Cinéma

Andy Garcia, honoré aux Imagen Awards : « Continuez à tomber en avant »

Camille Lefèvre

Certaines phrases ne révèlent leur poids qu’une fois que l’on connaît la bouche dont elles sortent. Andy Garcia — né à La Havane, emporté en exil enfant, rare tête d’affiche hollywoodienne à avoir porté son identité cubaine sans s’excuser — est revenu au Beverly Hilton pour recevoir le Lifetime Achievement Award de l’Imagen Foundation. Danny Pino lui a remis le trophée ; la salle s’attendait à un adieu. Garcia lui a offert une méthode de travail à la place.

« Je vous encourage à continuer de rêver et à continuer de défier ces obstacles. Continuez à tomber en avant »,

a-t-il déclaré, comme l’a rapporté Variety depuis la cérémonie, dans cet hôtel même où son premier emploi à Los Angeles l’avait jadis placé du côté service de la porte de la salle de bal — un détail qu’il n’a pas caché mais nommé, parce que l’arc de cette porte à ce podium est tout l’argument. Son père, a-t-il ajouté, lui disait : « Ne recule jamais d’un pas, même pour prendre de l’élan. » Le fils a passé une carrière à traduire cette maxime en images.

Il serait facile de ranger « continuez à tomber en avant » dans la catégorie des encouragements de tapis rouge, ce conseil interchangeable qu’une célébrité dispense aux jeunes. Dans la plupart des bouches, ce ne serait que cela. Dans celle-ci, c’est une poétique. Garcia est l’exilé qui n’a jamais traité l’assimilation comme une stratégie de carrière, et qui — ayant eu toutes les chances de se reposer sur sa gloire — a choisi de devenir un auteur.

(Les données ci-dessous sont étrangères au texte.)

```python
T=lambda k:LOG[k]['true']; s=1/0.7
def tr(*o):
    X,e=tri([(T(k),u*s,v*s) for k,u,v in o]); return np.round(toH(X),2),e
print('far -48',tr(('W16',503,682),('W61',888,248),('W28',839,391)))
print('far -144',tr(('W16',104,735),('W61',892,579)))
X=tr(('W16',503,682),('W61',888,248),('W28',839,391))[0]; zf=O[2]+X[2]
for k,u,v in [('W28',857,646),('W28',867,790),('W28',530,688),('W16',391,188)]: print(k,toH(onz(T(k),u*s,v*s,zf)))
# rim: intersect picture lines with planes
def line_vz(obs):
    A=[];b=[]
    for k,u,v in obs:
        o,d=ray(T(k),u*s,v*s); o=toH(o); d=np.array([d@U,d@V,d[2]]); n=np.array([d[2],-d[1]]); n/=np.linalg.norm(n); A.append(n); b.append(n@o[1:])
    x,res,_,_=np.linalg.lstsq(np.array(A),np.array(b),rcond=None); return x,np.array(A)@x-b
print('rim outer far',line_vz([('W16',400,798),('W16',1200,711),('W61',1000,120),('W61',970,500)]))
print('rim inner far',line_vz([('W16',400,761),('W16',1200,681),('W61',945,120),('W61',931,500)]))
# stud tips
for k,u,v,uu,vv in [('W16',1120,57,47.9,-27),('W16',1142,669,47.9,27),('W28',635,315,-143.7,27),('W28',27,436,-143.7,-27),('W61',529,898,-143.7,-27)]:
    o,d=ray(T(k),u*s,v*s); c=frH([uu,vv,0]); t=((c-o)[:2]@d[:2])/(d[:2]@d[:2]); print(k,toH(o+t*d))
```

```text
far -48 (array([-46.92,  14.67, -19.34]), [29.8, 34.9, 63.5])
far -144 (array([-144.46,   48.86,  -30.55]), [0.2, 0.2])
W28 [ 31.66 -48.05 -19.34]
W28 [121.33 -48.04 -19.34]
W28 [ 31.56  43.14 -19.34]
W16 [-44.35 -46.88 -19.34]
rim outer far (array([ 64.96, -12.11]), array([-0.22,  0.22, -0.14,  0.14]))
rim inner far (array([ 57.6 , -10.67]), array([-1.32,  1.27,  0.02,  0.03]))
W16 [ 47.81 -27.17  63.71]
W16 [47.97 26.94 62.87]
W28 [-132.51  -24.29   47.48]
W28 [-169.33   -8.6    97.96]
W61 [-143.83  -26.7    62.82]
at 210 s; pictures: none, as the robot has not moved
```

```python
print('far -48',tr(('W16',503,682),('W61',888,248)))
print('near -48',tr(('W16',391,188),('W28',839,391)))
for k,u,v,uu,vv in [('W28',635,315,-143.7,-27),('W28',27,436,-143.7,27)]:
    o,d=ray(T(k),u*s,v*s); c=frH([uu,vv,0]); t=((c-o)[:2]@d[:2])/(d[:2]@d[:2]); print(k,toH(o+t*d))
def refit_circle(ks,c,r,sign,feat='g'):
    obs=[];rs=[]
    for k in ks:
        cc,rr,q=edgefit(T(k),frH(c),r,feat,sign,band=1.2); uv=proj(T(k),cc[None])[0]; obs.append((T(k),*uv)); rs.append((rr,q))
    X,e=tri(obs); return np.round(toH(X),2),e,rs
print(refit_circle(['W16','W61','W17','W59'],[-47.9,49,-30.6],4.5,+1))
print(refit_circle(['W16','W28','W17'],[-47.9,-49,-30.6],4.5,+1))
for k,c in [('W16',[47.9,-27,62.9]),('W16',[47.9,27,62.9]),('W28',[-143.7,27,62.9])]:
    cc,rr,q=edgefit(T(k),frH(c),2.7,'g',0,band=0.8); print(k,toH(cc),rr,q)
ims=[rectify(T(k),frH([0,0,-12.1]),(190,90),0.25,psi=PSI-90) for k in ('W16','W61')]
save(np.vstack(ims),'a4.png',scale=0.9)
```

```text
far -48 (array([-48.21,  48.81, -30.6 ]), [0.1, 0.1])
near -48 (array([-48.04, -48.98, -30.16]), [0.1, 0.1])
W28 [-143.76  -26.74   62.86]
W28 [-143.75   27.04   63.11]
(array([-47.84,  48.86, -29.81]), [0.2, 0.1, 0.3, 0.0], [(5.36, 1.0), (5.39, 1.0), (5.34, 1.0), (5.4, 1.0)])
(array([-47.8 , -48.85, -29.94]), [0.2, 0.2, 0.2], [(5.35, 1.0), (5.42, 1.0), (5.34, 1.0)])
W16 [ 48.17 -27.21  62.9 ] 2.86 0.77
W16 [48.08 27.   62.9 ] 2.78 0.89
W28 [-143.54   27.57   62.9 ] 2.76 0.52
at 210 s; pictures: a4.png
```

Lisez son œuvre comme un tout et la phrase l’organise. Le lieutenant obstiné des « Incorruptibles », l’héritier blessé du « Parrain III », l’élégant voleur d’« Ocean’s Eleven » — ce sont les sommets visibles. Le projet porteur est « The Lost City », le film qu’il a réalisé et qu’il a rempli de la musique cubaine qu’il défend depuis des décennies, un labeur qu’il a voulu exister pour retenir La Havane que la révolution a effacée. Ce n’était pas un calcul commercial ; c’était un refus de reculer. Tomber en avant, pour Garcia, a toujours signifié convertir la perte en forme — transformer ce qui a été pris en quelque chose de composé, cadré, joué.

C’est pourquoi la soirée ne s’est pas achevée par un discours mais par une trompette. Garcia a clos la cérémonie en jouant aux côtés de The CineSon All Stars et d’Arturo Sandoval — un autre Cubain qui a tout quitté pour continuer à faire sa musique à sa manière. La performance était la phrase achevée par d’autres moyens : le rêve et le défi des obstacles rendus en idiome, la grammaire de l’élan de l’exilé que l’on peut réellement entendre.

Les sceptiques de la sagesse des célébrités ont raison de se méfier ; la plupart est sans poids, et un gala est conçu pour flatter. Le seul test qui compte est de savoir si la vie cautionne la phrase. Celle de Garcia le fait. Il ne dit à personne d’échouer joyeusement. Il nomme la seule direction encore ouverte à quelqu’un qui a déjà perdu le pays où il est né — et qui a bâti une œuvre à partir de la chute.